Duas bisnetas de Sousa Mendes, colocam flores no monumento
da Estação do Parque, do metro de Lisboa 

Por incrível que pareça, Aristides de Sousa Mendes só foi reabilitado nos anos 80 do século XX, e muito por pressão exterior. Foi primeiro elogiado nos Estados Unidos e em Israel. Foi considerado o justo entre os justos.

Em Israel, mais precisamente em Jerusalém, foi feita uma alameda chamada de Alameda dos Justos, onde foram plantadas cerca de dez mil árvores, uma por cada justo que Sousa Mendes ajudou durante a II Guerra. Em 1987 foi ali plantada, em presença dos filhos uma árvore em homenagem a Aristides de Sousa Mendes.

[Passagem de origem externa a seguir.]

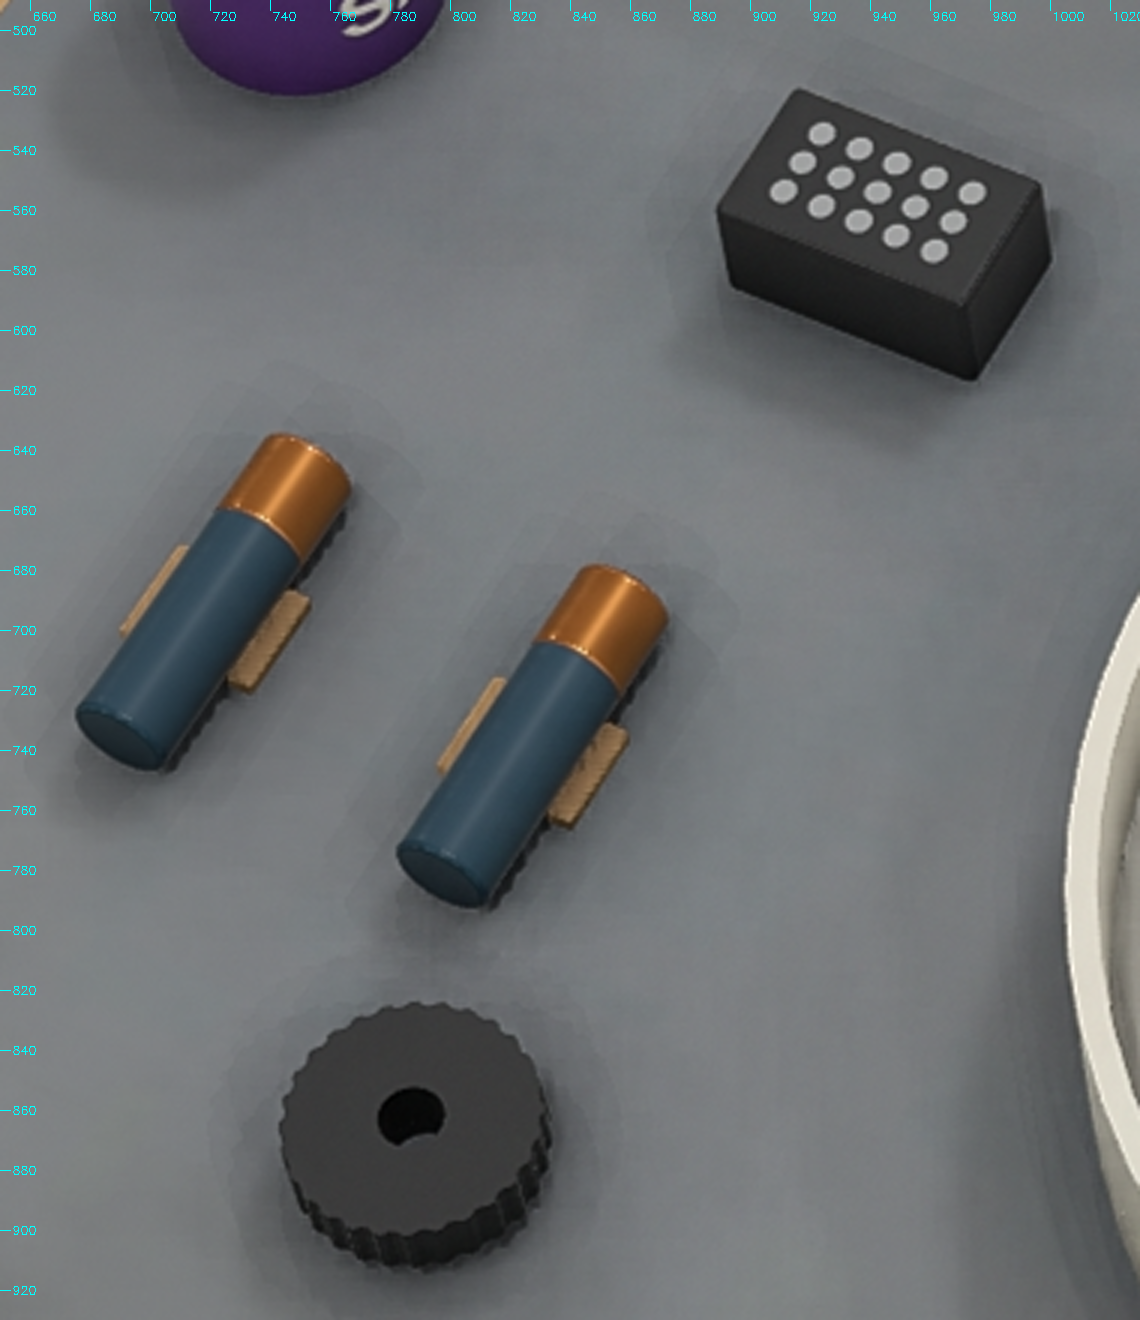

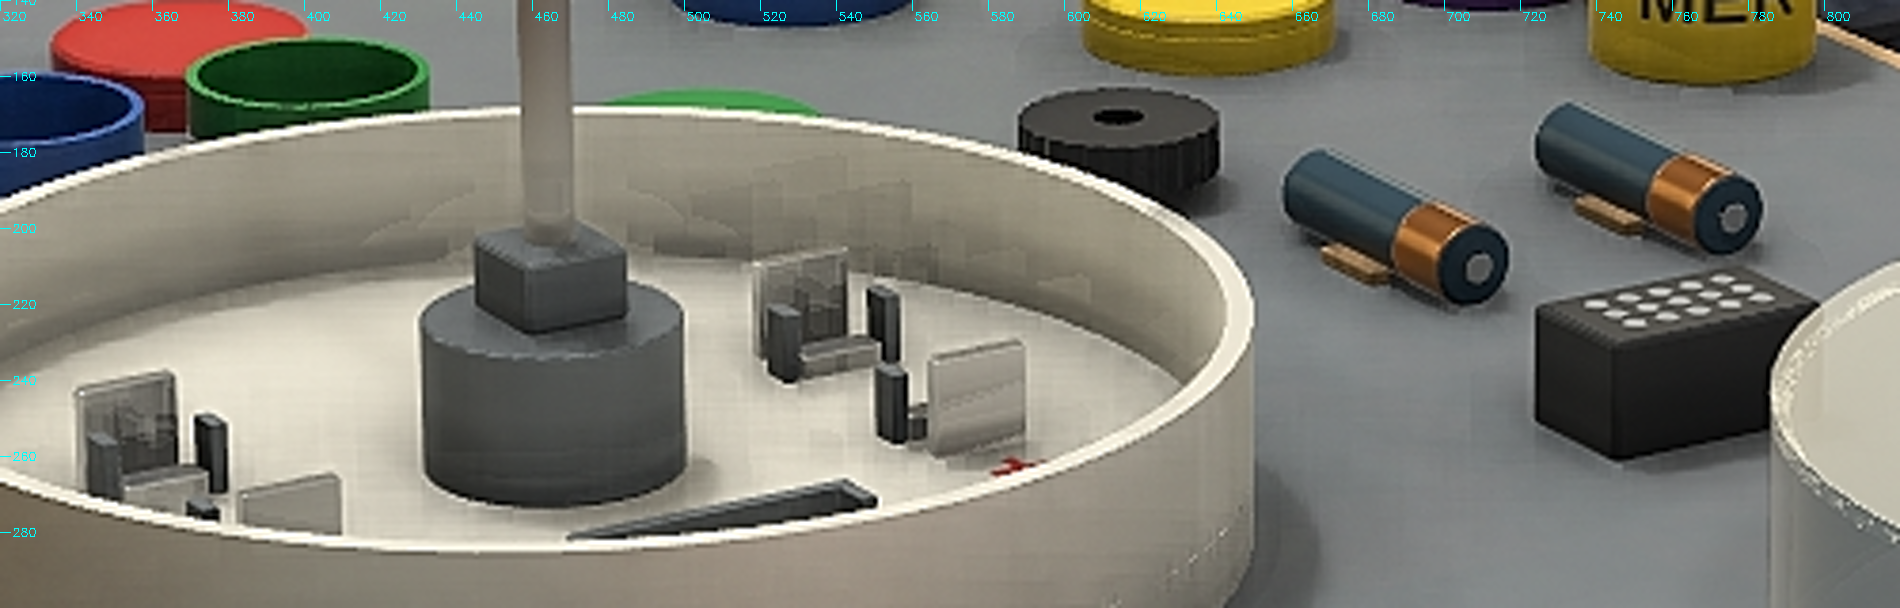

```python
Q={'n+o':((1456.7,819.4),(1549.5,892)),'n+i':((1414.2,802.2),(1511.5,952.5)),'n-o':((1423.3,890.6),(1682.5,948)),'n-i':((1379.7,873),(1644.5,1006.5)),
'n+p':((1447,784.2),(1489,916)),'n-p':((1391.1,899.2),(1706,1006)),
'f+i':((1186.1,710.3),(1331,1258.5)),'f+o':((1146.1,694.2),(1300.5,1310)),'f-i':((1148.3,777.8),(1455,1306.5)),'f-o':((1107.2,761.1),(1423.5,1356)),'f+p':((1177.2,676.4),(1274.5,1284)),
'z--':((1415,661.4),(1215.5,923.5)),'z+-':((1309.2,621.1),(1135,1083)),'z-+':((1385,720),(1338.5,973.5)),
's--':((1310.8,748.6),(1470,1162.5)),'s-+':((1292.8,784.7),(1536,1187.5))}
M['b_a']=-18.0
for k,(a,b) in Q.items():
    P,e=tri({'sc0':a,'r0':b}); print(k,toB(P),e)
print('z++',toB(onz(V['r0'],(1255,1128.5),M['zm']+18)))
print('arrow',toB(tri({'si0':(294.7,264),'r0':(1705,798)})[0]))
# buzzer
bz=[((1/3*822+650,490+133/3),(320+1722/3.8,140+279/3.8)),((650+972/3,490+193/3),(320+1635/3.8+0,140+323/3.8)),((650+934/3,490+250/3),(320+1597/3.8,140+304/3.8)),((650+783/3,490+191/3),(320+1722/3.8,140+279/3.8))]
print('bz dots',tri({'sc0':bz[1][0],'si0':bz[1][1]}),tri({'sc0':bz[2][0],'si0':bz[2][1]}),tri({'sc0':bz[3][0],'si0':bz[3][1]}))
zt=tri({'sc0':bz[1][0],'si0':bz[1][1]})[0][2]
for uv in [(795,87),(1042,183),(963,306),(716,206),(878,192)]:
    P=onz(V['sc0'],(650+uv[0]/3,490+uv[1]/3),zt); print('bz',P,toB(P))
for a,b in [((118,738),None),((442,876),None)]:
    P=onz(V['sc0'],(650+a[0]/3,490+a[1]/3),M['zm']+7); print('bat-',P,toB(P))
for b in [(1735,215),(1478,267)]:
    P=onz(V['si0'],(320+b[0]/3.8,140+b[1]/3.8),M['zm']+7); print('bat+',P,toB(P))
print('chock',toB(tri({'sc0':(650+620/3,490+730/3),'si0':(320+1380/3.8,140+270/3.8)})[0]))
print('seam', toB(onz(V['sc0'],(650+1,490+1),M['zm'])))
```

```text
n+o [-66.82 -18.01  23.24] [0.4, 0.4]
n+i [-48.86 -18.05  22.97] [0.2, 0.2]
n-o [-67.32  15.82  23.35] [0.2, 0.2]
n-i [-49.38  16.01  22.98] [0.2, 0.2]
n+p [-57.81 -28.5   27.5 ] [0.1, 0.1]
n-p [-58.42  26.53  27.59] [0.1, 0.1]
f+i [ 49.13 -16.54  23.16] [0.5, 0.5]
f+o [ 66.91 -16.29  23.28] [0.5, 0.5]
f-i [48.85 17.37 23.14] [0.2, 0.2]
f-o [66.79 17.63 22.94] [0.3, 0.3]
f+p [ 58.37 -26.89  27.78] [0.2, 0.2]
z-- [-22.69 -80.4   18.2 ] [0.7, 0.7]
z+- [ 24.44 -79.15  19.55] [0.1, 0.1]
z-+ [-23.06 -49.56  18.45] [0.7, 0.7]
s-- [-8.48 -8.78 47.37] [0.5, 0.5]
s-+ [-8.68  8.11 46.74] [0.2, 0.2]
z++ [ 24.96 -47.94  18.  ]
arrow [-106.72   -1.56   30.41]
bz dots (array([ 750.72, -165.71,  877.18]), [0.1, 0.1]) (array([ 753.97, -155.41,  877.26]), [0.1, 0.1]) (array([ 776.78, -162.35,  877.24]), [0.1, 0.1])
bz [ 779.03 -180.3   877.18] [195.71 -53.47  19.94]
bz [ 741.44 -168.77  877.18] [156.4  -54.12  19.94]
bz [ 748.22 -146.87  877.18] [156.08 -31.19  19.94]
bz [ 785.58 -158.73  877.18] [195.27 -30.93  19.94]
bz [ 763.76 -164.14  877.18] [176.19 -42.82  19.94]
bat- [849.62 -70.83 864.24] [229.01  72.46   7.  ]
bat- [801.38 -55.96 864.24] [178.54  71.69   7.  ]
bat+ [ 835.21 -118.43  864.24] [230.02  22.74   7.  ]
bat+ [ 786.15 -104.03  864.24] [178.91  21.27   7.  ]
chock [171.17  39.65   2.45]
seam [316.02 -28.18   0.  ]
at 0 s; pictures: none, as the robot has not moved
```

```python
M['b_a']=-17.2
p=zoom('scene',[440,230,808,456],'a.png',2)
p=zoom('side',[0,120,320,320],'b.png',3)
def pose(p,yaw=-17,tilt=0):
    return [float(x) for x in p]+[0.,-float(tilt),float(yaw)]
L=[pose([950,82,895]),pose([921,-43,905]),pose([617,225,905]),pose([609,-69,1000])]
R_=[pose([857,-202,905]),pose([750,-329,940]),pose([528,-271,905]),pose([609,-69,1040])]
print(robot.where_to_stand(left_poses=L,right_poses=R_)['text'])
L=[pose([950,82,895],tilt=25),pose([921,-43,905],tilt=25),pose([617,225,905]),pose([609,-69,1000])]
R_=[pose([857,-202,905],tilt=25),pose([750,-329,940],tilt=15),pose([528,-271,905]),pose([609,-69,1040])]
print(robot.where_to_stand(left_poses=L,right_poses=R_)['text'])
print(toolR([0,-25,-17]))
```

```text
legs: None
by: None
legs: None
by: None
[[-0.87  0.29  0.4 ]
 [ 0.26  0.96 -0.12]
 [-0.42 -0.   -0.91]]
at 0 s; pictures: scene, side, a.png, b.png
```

Só a 18 de março de 1988, sob iniciativa do então deputado Jaime Gama, Assembleia da República aprovou, por unanimidade, a reintegração de Aristides de Sousa Mendes na carreira diplomática, a título póstumo, em categoria nunca inferior àquela que teria direito se não fosse demitido compulsivamente.

Decreto do DR, que iliba Aristides de Sousa Mendes

Também o arquiduque Otto da Áustria, em maio de 1968, lhe dirigiu uma longa carta profundamente comovido, citando toda a ajuda prestada pelo então cônsul, a si próprio e à sua família.

Finalmente, em 1 de outubro de 1986, o Estado Português pede oficialmente desculpa pela injustiça cometida sobre o ex-cônsul, quando o Presidente da República condecora Aristides de Sousa Mendes, a título póstumo, com a Ordem da Liberdade, que é entregue pessoalmente à família de Aristides na embaixada portuguesa em Washington em 19 de maio de 1987.





Assim, 49 anos depois, fez-se justiça.